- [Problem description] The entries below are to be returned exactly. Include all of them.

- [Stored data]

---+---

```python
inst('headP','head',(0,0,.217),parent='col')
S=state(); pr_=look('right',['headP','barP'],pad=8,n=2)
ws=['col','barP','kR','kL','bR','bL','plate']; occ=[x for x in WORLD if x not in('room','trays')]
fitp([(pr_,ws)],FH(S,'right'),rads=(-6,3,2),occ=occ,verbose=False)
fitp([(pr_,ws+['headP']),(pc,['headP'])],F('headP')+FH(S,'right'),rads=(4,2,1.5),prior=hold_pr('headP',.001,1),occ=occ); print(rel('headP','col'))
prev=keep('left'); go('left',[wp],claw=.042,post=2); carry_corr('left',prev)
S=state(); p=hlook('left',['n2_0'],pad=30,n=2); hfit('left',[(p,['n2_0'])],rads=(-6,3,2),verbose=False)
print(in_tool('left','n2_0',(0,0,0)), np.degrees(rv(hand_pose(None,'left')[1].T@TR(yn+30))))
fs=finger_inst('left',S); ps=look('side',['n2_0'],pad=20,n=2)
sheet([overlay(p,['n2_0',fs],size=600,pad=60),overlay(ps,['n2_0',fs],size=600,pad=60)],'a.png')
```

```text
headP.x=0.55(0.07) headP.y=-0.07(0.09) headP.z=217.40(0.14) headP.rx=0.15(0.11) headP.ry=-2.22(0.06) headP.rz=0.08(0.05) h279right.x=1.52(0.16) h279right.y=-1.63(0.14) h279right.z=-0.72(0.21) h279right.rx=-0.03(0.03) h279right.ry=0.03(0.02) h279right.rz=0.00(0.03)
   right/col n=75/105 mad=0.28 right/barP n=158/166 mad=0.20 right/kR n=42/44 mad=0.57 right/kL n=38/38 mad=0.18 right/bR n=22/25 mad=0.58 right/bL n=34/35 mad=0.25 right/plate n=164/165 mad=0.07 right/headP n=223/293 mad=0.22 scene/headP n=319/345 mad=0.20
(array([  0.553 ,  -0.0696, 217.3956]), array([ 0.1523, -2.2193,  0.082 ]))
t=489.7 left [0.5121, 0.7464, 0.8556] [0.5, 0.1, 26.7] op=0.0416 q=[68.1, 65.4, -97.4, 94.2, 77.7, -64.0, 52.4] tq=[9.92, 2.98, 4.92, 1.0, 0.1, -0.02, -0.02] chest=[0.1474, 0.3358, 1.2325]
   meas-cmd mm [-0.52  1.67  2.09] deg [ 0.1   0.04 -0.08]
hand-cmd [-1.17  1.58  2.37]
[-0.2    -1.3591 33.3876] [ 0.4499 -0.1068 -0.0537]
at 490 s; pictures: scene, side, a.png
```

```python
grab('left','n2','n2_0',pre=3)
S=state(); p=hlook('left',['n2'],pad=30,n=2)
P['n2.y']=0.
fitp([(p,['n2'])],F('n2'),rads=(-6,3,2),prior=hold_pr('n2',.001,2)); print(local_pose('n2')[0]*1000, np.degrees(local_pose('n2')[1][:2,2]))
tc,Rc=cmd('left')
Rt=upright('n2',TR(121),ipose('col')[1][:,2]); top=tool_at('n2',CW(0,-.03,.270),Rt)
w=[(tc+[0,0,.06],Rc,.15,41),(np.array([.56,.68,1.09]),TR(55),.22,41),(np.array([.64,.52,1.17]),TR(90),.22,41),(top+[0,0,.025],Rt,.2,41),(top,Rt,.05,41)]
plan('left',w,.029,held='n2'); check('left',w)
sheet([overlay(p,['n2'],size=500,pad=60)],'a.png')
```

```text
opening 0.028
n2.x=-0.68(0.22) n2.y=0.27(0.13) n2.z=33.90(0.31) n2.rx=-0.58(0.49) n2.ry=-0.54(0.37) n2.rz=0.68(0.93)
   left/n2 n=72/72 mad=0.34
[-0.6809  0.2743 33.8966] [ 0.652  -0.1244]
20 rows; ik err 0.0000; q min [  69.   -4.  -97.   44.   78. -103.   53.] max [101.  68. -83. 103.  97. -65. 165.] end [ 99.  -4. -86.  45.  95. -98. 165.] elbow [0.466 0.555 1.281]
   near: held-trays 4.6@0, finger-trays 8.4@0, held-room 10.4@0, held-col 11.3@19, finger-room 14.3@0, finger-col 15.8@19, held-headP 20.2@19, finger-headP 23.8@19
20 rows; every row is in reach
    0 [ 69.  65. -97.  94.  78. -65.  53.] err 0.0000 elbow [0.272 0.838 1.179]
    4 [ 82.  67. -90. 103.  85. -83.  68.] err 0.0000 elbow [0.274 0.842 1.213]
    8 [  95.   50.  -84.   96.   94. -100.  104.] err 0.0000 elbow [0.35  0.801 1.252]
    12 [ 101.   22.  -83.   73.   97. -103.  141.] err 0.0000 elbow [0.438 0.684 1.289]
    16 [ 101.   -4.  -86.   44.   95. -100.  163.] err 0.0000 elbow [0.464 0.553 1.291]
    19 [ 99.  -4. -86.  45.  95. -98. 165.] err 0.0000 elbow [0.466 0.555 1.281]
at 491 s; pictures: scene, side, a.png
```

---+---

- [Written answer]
```python
inst('headP','head',(0,0,.217),parent='col')
S=state(); pr_=look('right',['headP','barP'],pad=8,n=2)
ws=['col','barP','kR','kL','bR','bL','plate']; occ=[x for x in WORLD if x not in('room','trays')]
fitp([(pr_,ws)],FH(S,'right'),rads=(-6,3,2),occ=occ,verbose=False)
fitp([(pr_,ws+['headP']),(pc,['headP'])],F('headP')+FH(S,'right'),rads=(4,2,1.5),prior=hold_pr('headP',.001,1),occ=occ); print(rel('headP','col'))
prev=keep('left'); go('left',[wp],claw=.042,post=2); carry_corr('left',prev)
S=state(); p=hlook('left',['n2_0'],pad=30,n=2); hfit('left',[(p,['n2_0'])],rads=(-6,3,2),verbose=False)
print(in_tool('left','n2_0',(0,0,0)), np.degrees(rv(hand_pose(None,'left')[1].T@TR(yn+30))))
fs=finger_inst('left',S); ps=look('side',['n2_0'],pad=20,n=2)
sheet([overlay(p,['n2_0',fs],size=600,pad=60),overlay(ps,['n2_0',fs],size=600,pad=60)],'a.png')
```

```text
headP.x=0.55(0.07) headP.y=-0.07(0.09) headP.z=217.40(0.14) headP.rx=0.15(0.11) headP.ry=-2.22(0.06) headP.rz=0.08(0.05) h279right.x=1.52(0.16) h279right.y=-1.63(0.14) h279right.z=-0.72(0.21) h279right.rx=-0.03(0.03) h279right.ry=0.03(0.02) h279right.rz=0.00(0.03)
   right/col n=75/105 mad=0.28 right/barP n=158/166 mad=0.20 right/kR n=42/44 mad=0.57 right/kL n=38/38 mad=0.18 right/bR n=22/25 mad=0.58 right/bL n=34/35 mad=0.25 right/plate n=164/165 mad=0.07 right/headP n=223/293 mad=0.22 scene/headP n=319/345 mad=0.20
(array([  0.553 ,  -0.0696, 217.3956]), array([ 0.1523, -2.2193,  0.082 ]))
t=489.7 left [0.5121, 0.7464, 0.8556] [0.5, 0.1, 26.7] op=0.0416 q=[68.1, 65.4, -97.4, 94.2, 77.7, -64.0, 52.4] tq=[9.92, 2.98, 4.92, 1.0, 0.1, -0.02, -0.02] chest=[0.1474, 0.3358, 1.2325]
   meas-cmd mm [-0.52  1.67  2.09] deg [ 0.1   0.04 -0.08]
hand-cmd [-1.17  1.58  2.37]
[-0.2    -1.3591 33.3876] [ 0.4499 -0.1068 -0.0537]
at 490 s; pictures: scene, side, a.png
```

```python
grab('left','n2','n2_0',pre=3)
S=state(); p=hlook('left',['n2'],pad=30,n=2)
P['n2.y']=0.
fitp([(p,['n2'])],F('n2'),rads=(-6,3,2),prior=hold_pr('n2',.001,2)); print(local_pose('n2')[0]*1000, np.degrees(local_pose('n2')[1][:2,2]))
tc,Rc=cmd('left')
Rt=upright('n2',TR(121),ipose('col')[1][:,2]); top=tool_at('n2',CW(0,-.03,.270),Rt)
w=[(tc+[0,0,.06],Rc,.15,41),(np.array([.56,.68,1.09]),TR(55),.22,41),(np.array([.64,.52,1.17]),TR(90),.22,41),(top+[0,0,.025],Rt,.2,41),(top,Rt,.05,41)]
plan('left',w,.029,held='n2'); check('left',w)
sheet([overlay(p,['n2'],size=500,pad=60)],'a.png')
```

```text
opening 0.028
n2.x=-0.68(0.22) n2.y=0.27(0.13) n2.z=33.90(0.31) n2.rx=-0.58(0.49) n2.ry=-0.54(0.37) n2.rz=0.68(0.93)
   left/n2 n=72/72 mad=0.34
[-0.6809  0.2743 33.8966] [ 0.652  -0.1244]
20 rows; ik err 0.0000; q min [  69.   -4.  -97.   44.   78. -103.   53.] max [101.  68. -83. 103.  97. -65. 165.] end [ 99.  -4. -86.  45.  95. -98. 165.] elbow [0.466 0.555 1.281]
   near: held-trays 4.6@0, finger-trays 8.4@0, held-room 10.4@0, held-col 11.3@19, finger-room 14.3@0, finger-col 15.8@19, held-headP 20.2@19, finger-headP 23.8@19
20 rows; every row is in reach
    0 [ 69.  65. -97.  94.  78. -65.  53.] err 0.0000 elbow [0.272 0.838 1.179]
    4 [ 82.  67. -90. 103.  85. -83.  68.] err 0.0000 elbow [0.274 0.842 1.213]
    8 [  95.   50.  -84.   96.   94. -100.  104.] err 0.0000 elbow [0.35  0.801 1.252]
    12 [ 101.   22.  -83.   73.   97. -103.  141.] err 0.0000 elbow [0.438 0.684 1.289]
    16 [ 101.   -4.  -86.   44.   95. -100.  163.] err 0.0000 elbow [0.464 0.553 1.291]
    19 [ 99.  -4. -86.  45.  95. -98. 165.] err 0.0000 elbow [0.466 0.555 1.281]
at 491 s; pictures: scene, side, a.png
```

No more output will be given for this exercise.